¡Qué valiente es el nuevo libro de Elisa Victoria (Sevilla, 1985), y qué bien le sienta la concisión! Digo “valiente”, entendámonos, en los sentidos en que tal adjetivo tiene valor al hablar de literatura: estilo, estructura, tema, juego con las expectativas que su obra anterior pudiera provocar…

Otaberra

Elisa Victoria

Blackie Books, 2023. 186 páginas. 21 €

Moviéndose entre varias voces, de la primera a la tercera y tiro porque me toca mediante un teatrillo de títeres infantiles (esos calcetines parlanchines que, siendo tan ingeniosos y memorables, ni siquiera son lo mejor del libro), Otaberra es una novela muy triste y muy contenida acerca de dos asuntos nucleares: el tiempo (o, si se prefiere, su mejor sinónimo: la pérdida) y la culpa.

Al principio, cuando conocemos a la protagonista, lo que vemos en ella es una mujer todavía joven, inteligente, brillante incluso, a la que asedian ciertos rasgos psicológicos dolorosos, una mezcla de introversión y tendencia a disociar que la aleja de la vida social mientras se enrosca en gestos taciturnos. Elisa Victoria perfila el retrato en base a matices o movimientos cotidianos bien definidos, de observación exacta, dramáticos dentro de lo contenido, dirigiéndolos hacia una confesión perturbadora que cierra la primera parte de Otaberra: “Hace mucho que sé que desaparecer iba a suponer un alivio”.

Para comprender a Renata, la novela nos tendrá que transportar a 1989, es decir, al territorio de la adolescencia, que es, por cierto, una de las grandes especialidades de la autora (bueno, veamos: infancia, primera juventud… En realidad, Elisa Victoria es una auscultadora privilegiada del arco completo de la formación del carácter individual y de sus conexiones en sociedad).

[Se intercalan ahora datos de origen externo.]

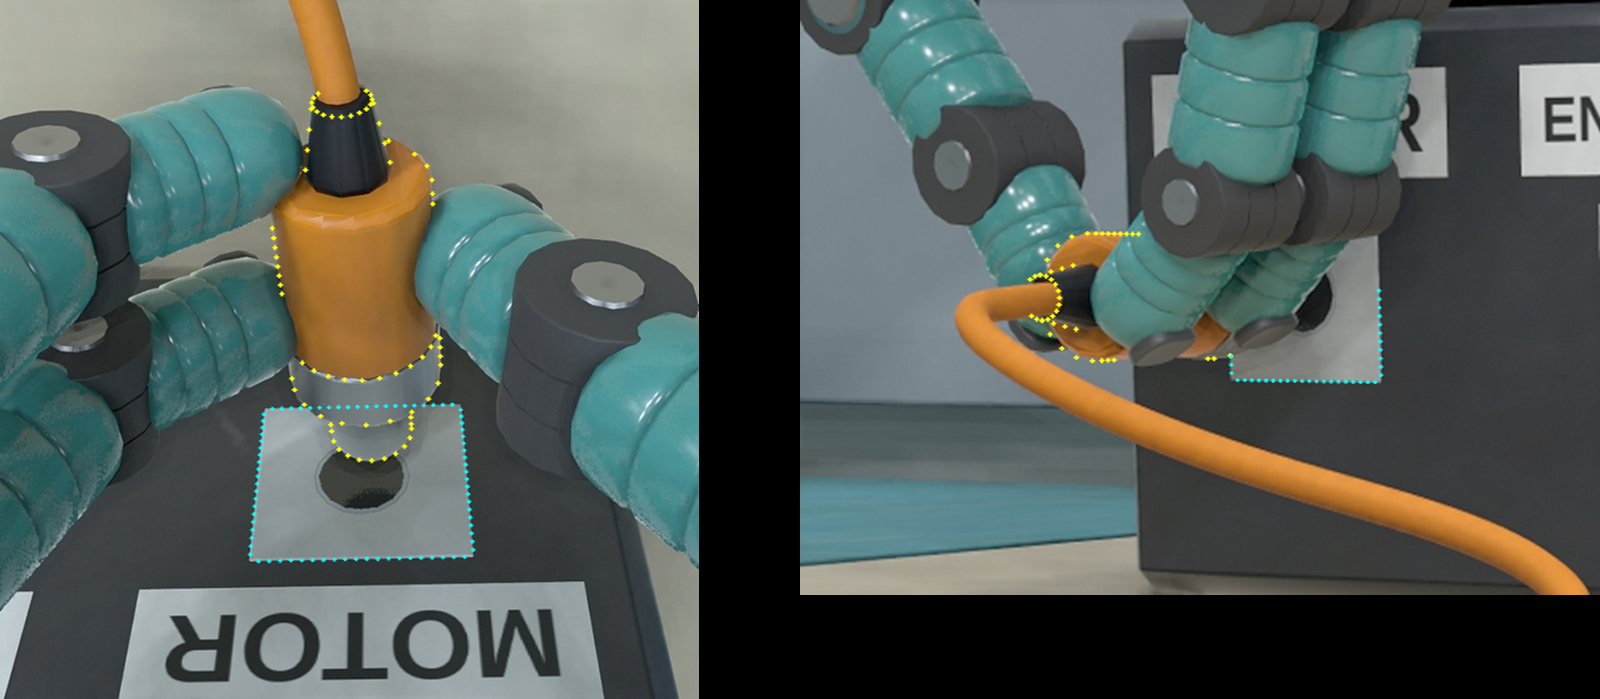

Para no revelar más de lo necesario, digamos solo que la clave radica en su amistad con un compañero de clase cuya sensibilidad especial lo hace impopular en el aula y en el pueblo, marcado por el signo del prejuicio. Su destino juntos, pero también el de cada uno por separado, abrirán las puertas a algunas de las mejores páginas que ha escrito la autora de El Evangelio, pasajes que hacen del tiempo materia densa, herida en bucle…

Elisa Victoria es una auscultadora privilegiada del arco completo de la formación del carácter individual y de sus conexiones en sociedad

Y asunto moral, como se percibe en una escena importante que transcurre en la Iglesia, con todo el pueblo de protagonista. Casi me entran ganas de decir que Victoria es, a su pesar, una escritora católica. Fíjense: la culpa partiendo una vida por la mitad, una misa instituida en escenario esencial o, de modo más secundario, el revoloteo sobre el texto de conceptos como “hereje”, “mártir”… Bromas aparte, hay algo indudable: el calado ético del tratamiento que confiere a su material.

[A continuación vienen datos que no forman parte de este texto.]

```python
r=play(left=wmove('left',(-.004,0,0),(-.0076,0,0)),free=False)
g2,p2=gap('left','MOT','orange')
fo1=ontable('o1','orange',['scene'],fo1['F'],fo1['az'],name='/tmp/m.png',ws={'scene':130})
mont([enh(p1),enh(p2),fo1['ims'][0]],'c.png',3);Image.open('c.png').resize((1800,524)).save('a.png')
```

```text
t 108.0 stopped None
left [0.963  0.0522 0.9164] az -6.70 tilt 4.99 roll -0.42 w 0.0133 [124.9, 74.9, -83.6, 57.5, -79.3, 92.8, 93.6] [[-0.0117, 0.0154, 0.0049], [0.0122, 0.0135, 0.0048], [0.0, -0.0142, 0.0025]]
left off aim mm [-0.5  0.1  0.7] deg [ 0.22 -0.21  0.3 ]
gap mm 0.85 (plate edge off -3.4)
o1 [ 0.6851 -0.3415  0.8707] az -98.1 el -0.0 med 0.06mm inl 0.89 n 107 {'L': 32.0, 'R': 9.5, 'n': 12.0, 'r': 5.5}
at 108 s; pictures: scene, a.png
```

Poco a poco, en Otaberra va tomando cuerpo un tercer tema central: la escritura. Solo que la naturaleza de la escritura es compleja y ambivalente en este relato. Conoceremos ejemplos en los que se ejerce con objetivos o resultados diversos, a modo de requisitoria a la memoria, réplica imaginativa a la realidad, alteración curativa del trauma, fijación de una verdad, manifestación de una primera persona confesional, indagación en tercera persona de la alteridad…

[Elisa Victoria y el sombrío evangelio humano]

La apariencia sencillísima (y alérgica a lo teórico) de la novela es compatible con una especial riqueza en el tratamiento del acto de la escritura, lo que nos conduce a un juego de espejos entre voces cuyo sentido no cabe revelar aquí, pero que es muy cautivador.

Otaberra es una novela elegante, sutil y demoledora. Y estaría por decir que es la mejor de su autora, si esa frasecita no fuese un poco hueca.